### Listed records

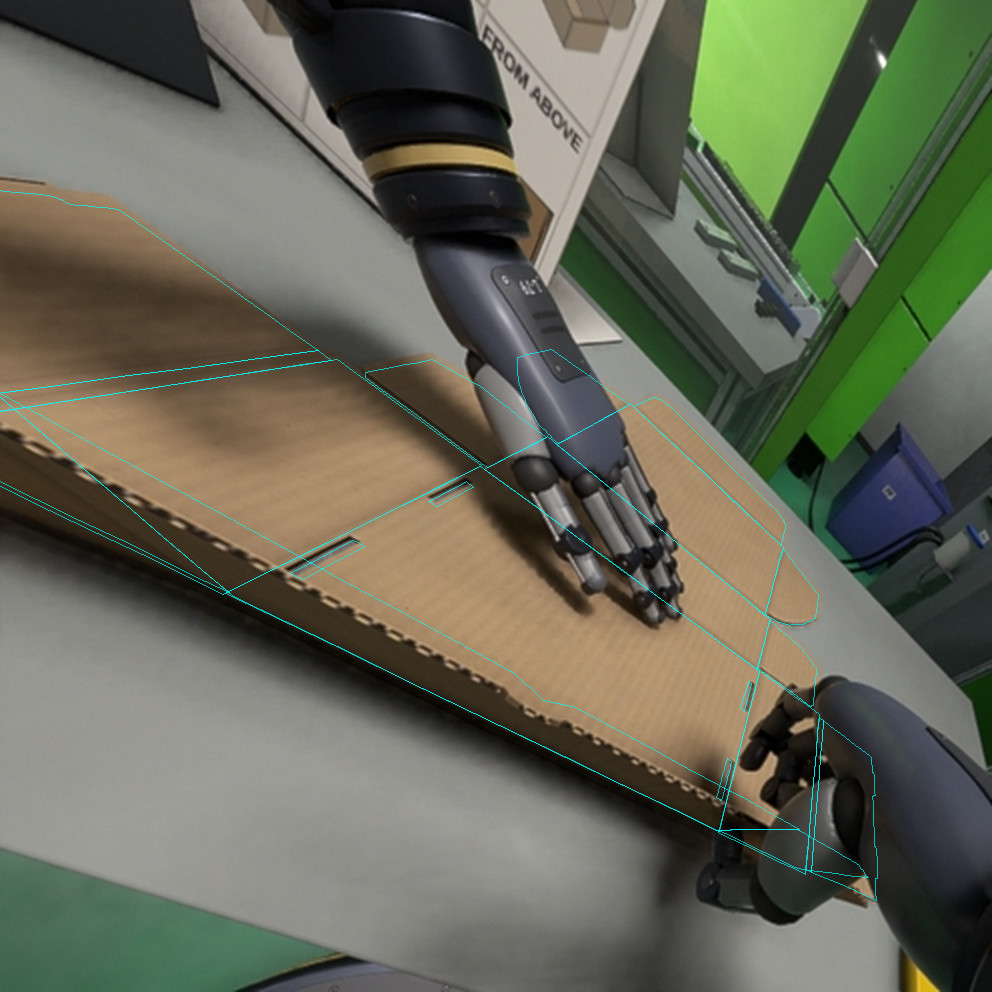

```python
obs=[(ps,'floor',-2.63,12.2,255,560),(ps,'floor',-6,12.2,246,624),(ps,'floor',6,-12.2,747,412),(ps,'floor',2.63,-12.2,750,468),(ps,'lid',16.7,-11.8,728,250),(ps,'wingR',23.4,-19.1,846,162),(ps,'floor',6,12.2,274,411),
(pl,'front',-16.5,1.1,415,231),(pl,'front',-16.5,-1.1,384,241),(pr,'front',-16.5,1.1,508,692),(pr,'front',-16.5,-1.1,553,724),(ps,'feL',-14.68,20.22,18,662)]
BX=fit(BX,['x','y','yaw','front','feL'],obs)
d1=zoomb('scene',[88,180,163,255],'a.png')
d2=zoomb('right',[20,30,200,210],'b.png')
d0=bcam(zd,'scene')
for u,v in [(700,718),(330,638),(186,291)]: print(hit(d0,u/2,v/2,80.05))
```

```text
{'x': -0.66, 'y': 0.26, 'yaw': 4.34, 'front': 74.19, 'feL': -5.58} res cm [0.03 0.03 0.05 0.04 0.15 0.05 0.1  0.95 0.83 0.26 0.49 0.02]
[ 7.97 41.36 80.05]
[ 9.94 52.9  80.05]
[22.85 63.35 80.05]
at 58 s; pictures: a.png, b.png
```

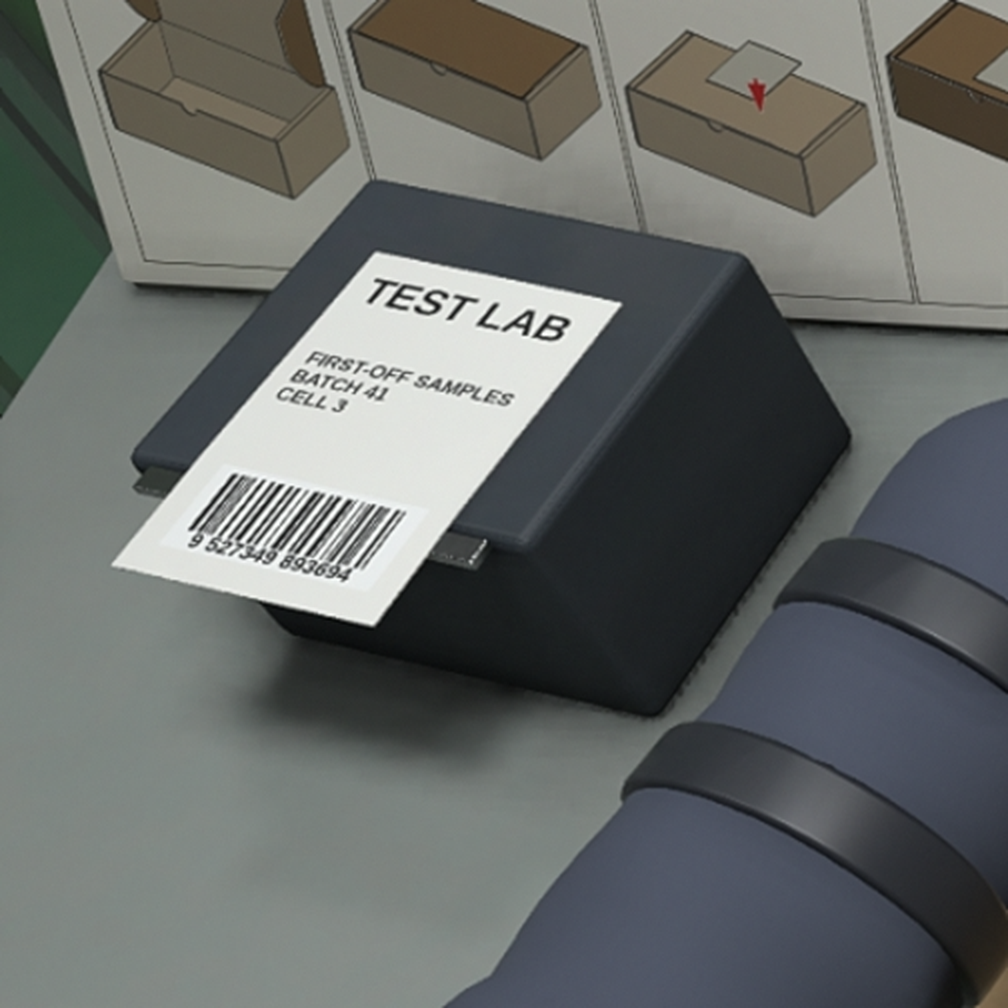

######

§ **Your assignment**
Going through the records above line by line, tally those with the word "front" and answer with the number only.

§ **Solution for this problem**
3